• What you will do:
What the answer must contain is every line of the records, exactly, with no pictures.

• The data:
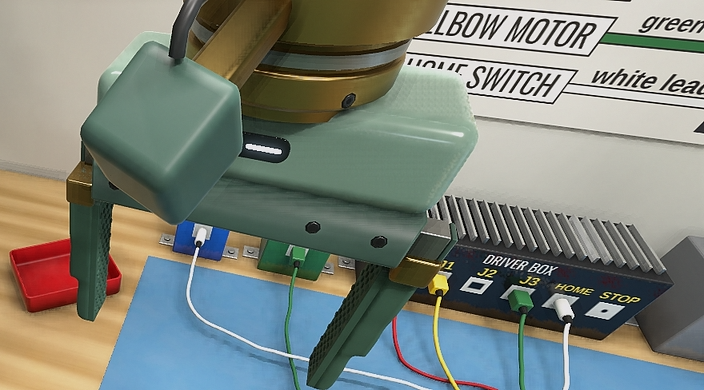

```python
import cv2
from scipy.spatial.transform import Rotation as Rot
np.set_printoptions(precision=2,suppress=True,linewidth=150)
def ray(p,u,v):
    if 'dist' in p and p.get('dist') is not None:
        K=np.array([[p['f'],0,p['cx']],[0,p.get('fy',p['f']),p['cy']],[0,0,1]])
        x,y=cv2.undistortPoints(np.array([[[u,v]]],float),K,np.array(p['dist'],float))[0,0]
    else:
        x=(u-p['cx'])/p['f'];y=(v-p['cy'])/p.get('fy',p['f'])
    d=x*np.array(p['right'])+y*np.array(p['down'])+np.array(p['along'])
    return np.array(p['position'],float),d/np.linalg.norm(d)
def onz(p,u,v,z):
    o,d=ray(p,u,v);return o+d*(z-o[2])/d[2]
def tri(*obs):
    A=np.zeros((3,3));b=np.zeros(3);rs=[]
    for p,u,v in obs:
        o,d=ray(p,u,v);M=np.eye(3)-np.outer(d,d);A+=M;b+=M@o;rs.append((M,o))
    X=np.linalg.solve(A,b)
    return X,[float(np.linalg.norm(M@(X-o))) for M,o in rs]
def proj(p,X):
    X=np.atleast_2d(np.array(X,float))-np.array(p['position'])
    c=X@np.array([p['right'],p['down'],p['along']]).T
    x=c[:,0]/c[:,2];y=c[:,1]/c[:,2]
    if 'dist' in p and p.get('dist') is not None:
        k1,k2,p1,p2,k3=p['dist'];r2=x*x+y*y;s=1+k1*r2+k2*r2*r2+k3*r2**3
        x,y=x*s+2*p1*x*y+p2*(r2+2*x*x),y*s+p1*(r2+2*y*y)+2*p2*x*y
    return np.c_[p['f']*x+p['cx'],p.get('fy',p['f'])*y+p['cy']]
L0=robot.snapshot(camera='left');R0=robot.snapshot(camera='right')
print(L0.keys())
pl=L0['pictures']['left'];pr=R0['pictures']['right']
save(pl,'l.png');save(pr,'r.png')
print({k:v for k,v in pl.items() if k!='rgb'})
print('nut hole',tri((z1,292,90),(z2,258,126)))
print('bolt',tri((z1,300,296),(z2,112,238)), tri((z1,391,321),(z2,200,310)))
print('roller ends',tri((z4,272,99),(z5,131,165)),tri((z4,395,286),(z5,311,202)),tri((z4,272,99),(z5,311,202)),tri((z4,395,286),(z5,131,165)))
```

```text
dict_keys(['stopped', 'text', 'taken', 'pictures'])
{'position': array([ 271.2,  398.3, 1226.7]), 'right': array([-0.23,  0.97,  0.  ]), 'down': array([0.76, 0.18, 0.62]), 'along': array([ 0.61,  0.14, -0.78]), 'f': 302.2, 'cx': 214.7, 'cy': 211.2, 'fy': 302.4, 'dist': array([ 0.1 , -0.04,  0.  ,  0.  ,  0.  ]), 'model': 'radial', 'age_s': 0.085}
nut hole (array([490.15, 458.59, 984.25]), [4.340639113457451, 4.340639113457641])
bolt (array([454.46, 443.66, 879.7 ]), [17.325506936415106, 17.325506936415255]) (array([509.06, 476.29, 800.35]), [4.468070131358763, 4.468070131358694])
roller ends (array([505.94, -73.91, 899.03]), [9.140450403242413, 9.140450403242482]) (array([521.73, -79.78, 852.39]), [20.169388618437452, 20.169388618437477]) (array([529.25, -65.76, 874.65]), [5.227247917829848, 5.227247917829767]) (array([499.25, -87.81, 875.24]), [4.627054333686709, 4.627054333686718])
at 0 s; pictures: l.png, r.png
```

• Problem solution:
```python
import cv2
from scipy.spatial.transform import Rotation as Rot
np.set_printoptions(precision=2,suppress=True,linewidth=150)
def ray(p,u,v):
    if 'dist' in p and p.get('dist') is not None:
        K=np.array([[p['f'],0,p['cx']],[0,p.get('fy',p['f']),p['cy']],[0,0,1]])
        x,y=cv2.undistortPoints(np.array([[[u,v]]],float),K,np.array(p['dist'],float))[0,0]
    else:
        x=(u-p['cx'])/p['f'];y=(v-p['cy'])/p.get('fy',p['f'])
    d=x*np.array(p['right'])+y*np.array(p['down'])+np.array(p['along'])
    return np.array(p['position'],float),d/np.linalg.norm(d)
def onz(p,u,v,z):
    o,d=ray(p,u,v);return o+d*(z-o[2])/d[2]
def tri(*obs):
    A=np.zeros((3,3));b=np.zeros(3);rs=[]
    for p,u,v in obs:
        o,d=ray(p,u,v);M=np.eye(3)-np.outer(d,d);A+=M;b+=M@o;rs.append((M,o))
    X=np.linalg.solve(A,b)
    return X,[float(np.linalg.norm(M@(X-o))) for M,o in rs]
def proj(p,X):
    X=np.atleast_2d(np.array(X,float))-np.array(p['position'])
    c=X@np.array([p['right'],p['down'],p['along']]).T
    x=c[:,0]/c[:,2];y=c[:,1]/c[:,2]
    if 'dist' in p and p.get('dist') is not None:
        k1,k2,p1,p2,k3=p['dist'];r2=x*x+y*y;s=1+k1*r2+k2*r2*r2+k3*r2**3
        x,y=x*s+2*p1*x*y+p2*(r2+2*x*x),y*s+p1*(r2+2*y*y)+2*p2*x*y
    return np.c_[p['f']*x+p['cx'],p.get('fy',p['f'])*y+p['cy']]
L0=robot.snapshot(camera='left');R0=robot.snapshot(camera='right')
print(L0.keys())
pl=L0['pictures']['left'];pr=R0['pictures']['right']
save(pl,'l.png');save(pr,'r.png')
print({k:v for k,v in pl.items() if k!='rgb'})
print('nut hole',tri((z1,292,90),(z2,258,126)))
print('bolt',tri((z1,300,296),(z2,112,238)), tri((z1,391,321),(z2,200,310)))
print('roller ends',tri((z4,272,99),(z5,131,165)),tri((z4,395,286),(z5,311,202)),tri((z4,272,99),(z5,311,202)),tri((z4,395,286),(z5,131,165)))
```

```text
dict_keys(['stopped', 'text', 'taken', 'pictures'])
{'position': array([ 271.2,  398.3, 1226.7]), 'right': array([-0.23,  0.97,  0.  ]), 'down': array([0.76, 0.18, 0.62]), 'along': array([ 0.61,  0.14, -0.78]), 'f': 302.2, 'cx': 214.7, 'cy': 211.2, 'fy': 302.4, 'dist': array([ 0.1 , -0.04,  0.  ,  0.  ,  0.  ]), 'model': 'radial', 'age_s': 0.085}
nut hole (array([490.15, 458.59, 984.25]), [4.340639113457451, 4.340639113457641])
bolt (array([454.46, 443.66, 879.7 ]), [17.325506936415106, 17.325506936415255]) (array([509.06, 476.29, 800.35]), [4.468070131358763, 4.468070131358694])
roller ends (array([505.94, -73.91, 899.03]), [9.140450403242413, 9.140450403242482]) (array([521.73, -79.78, 852.39]), [20.169388618437452, 20.169388618437477]) (array([529.25, -65.76, 874.65]), [5.227247917829848, 5.227247917829767]) (array([499.25, -87.81, 875.24]), [4.627054333686709, 4.627054333686718])
at 0 s; pictures: l.png, r.png
```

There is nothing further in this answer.